Namun dengan melihat adanya potensi ini pemerintah berencana mengoptimalisasi tambahan penerimaan. Caranya dengan perubahan kebijakan, baik melalui peningkatan royalti maupun bea keluar.

"Nah itu yang nanti akan kita sedang bahas dengan Kementerian ESDM, ada berbagai mineral yang sedang kita lihat. Bisa bentuknya macam-macam, ada royalti, ada bea keluar, nanti akan kita finalkan, nanti kalau sudah final baru kita omongkan," katanya.

Salah satu yang sudah dipastikan adalah pengenaan bea keluar komoditas batubara berkisar antara 5% - 10%, yang akan diterapkan pada bulan ini.

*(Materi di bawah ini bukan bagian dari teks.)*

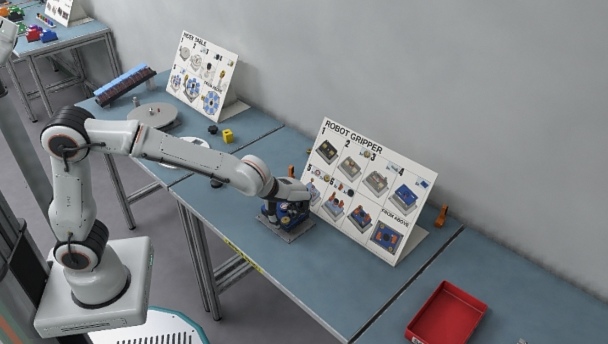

Selain itu juga ada rencana pengenaan pada komoditas lain seperti nikel, meski belum mau dikonfirmasi oleh Febrio.

"Itu (nikel) juga dalam pertimbangan, kita sedang pertimbangkan semuanya dengan Kementerian ESDM," tuturnya.

Windfall Profit Berujung Windfall Tax

Ketua Komisi XI DPR RI dari Fraksi Partai Golkar, Mukhamad Misbakhun mengakui bahwa kenaikan harga minyak juga berpotensi diimbangi oleh peningkatan harga komoditas ekspor Indonesia.

Harga komoditas seperti batu bara, minyak kelapa sawit, nikel, hingga produk pertanian seperti karet dan kopi biasanya ikut naik saat harga minyak mentah dunia meningkat.

Artinya, komoditas tersebut akan mendapatkan tambahan keuntungan dari lonjakan harga minyak (windfall profit). Dengan kondisi itu, penerimaan negara dinilai masih dapat terjaga.

Misbakhun juga mengusulkan penerapan windfall tax atau pajak tambahan satu kali terhadap pelaku usaha sumber daya alam yang mendapat keuntungan besar dari kenaikan harga komoditas.

Menurutnya, penerapan windfall tax dinilai ideal karena pengelola sumber daya alam tersebut, yang mendapatkan konsesi dari pemerintah, juga mendapatkan keuntungan yang berlipat.

"Mereka berbagi beban di sini karena semua keuntungan bisnis yang diperoleh itu fasilitas negara. Penggunaan lahan hutan, penguasaan konsesi pertambangan, dan sebagainya," paparnya.